Charles Louis trailed along behind them through the scented garden, scuffing his boots in the gravel, his expression sulky. He appeared to have caught none of his father’s excitement. Elizabeth could hear Craven talking to him. Their voices were too low for her to hear the words, but soon Charles Louis’ tone lifted into animation again. His quicksilver volatility was not easy to control and Elizabeth admired the way Craven had been able to distract him.

The Knights of the Rosy Cross had gone. The gardens were empty; a checkerboard of moon and shadow. Frederick was still talking, of the fall of the city of Leipzig to Gustavus Adolphus, of the destruction of his hated enemy the Spanish general Tilly, of the visions in the mirror, the lion rampant, the walls of Heidelberg rising again, of their future, suddenly so bright.

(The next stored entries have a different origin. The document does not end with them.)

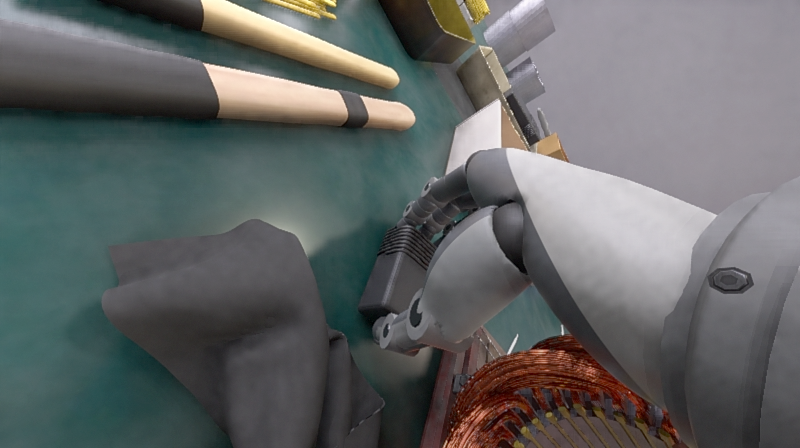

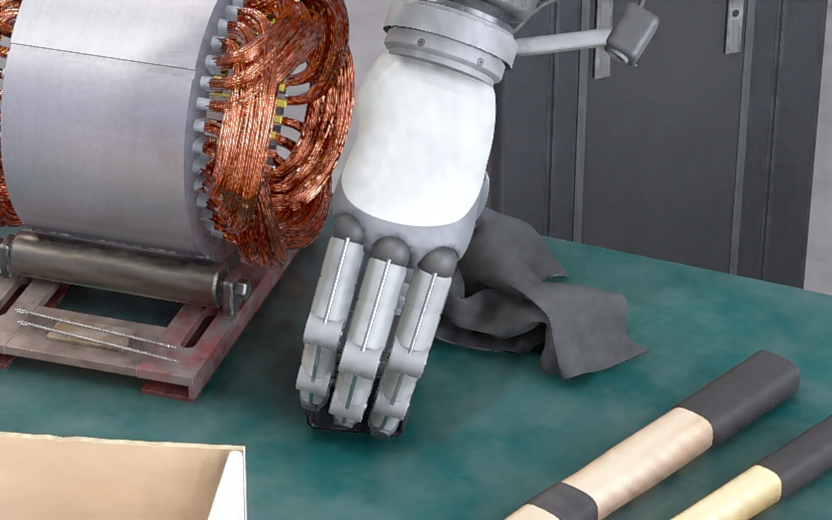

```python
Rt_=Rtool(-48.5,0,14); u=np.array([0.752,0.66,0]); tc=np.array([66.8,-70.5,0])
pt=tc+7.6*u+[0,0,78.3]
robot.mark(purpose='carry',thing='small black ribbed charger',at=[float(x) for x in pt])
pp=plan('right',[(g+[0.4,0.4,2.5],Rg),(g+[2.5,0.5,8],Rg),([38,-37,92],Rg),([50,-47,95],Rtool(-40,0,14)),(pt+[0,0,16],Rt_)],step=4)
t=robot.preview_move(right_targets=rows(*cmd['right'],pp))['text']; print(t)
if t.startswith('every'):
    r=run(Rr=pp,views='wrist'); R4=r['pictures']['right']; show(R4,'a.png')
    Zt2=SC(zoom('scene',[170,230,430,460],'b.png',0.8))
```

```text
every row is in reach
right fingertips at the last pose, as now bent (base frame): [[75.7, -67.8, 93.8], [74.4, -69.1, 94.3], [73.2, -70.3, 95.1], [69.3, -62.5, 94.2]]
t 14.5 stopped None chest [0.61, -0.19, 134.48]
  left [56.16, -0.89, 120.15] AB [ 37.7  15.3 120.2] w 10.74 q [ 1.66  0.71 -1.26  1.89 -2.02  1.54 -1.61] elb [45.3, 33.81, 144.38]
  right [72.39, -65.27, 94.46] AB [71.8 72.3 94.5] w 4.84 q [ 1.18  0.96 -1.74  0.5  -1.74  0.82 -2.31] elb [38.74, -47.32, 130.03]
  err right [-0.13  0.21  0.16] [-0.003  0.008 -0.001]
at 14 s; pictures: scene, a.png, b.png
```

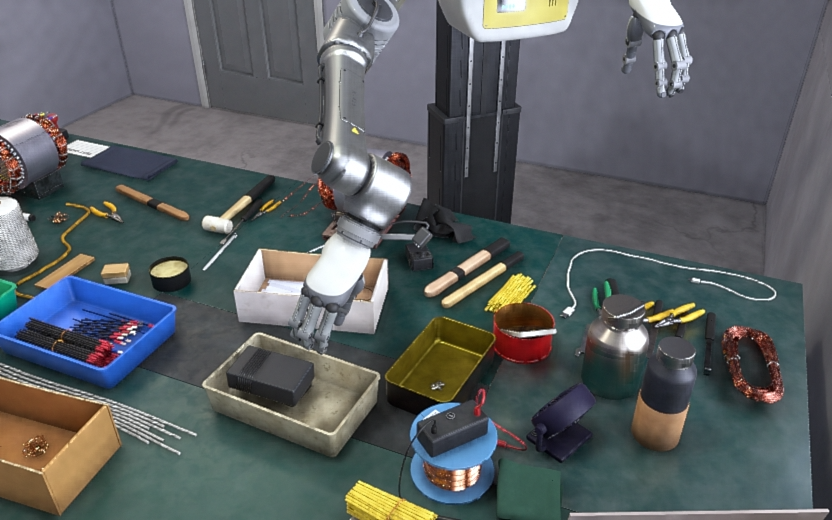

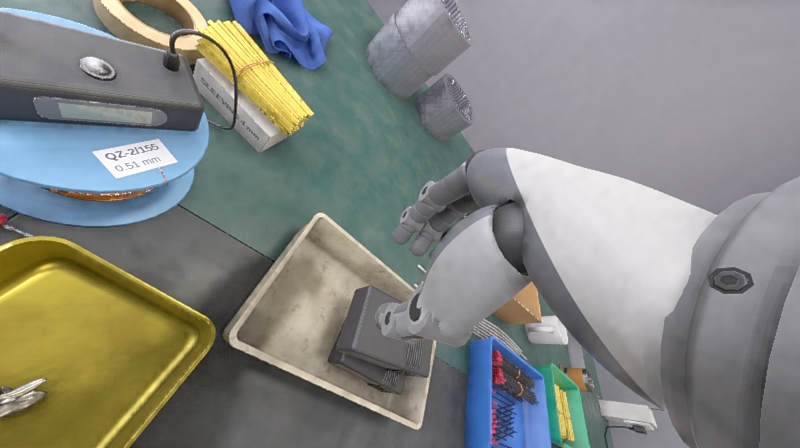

Elizabeth crushed her doubts and followed her husband into the Wassenaer Hof. The light enveloped them; for a second there was a hush and then Frederick’s blazing enthusiasm seemed to flare like a contagion through the crowds of courtiers and everyone was talking at once, laughing, lit by feverish excitement even though they did not know why they were celebrating. It was then that the cold came back to her, like the turning of a dark tide, setting her shaking so that she had to clutch the high back of one of the chairs to steady herself. The wood dug into her fingers, scoring the skin.

Frederick had not noticed. He was too busy thrusting his way through the crowd, turning to answer men’s questions. It was Craven who was watching, Craven who gestured impatiently for some of her women to come forwards to help her.

‘Lord Craven.’ Elizabeth put her hand on Craven’s arm to halt him when he too would have hurried away.

‘Madam?’ She could not read his expression.

‘You are an experienced soldier.’ Elizabeth spoke abruptly. ‘Watch over my husband for me. Keep him safe. He does not know how …’ She stopped before she betrayed herself, betrayed Frederick, too far, biting back the words on her tongue.

He does not know how to fight.

‘Majesty.’ Craven bowed, his expression still impassive.

‘Thank you,’ Elizabeth said.

He took her hand in his, kissed it. It was a courtier’s gesture, not that of a soldier. His touch was warm and very sure.

He released her, bowed again. She watched him stride away through the throng of people. He did not look back.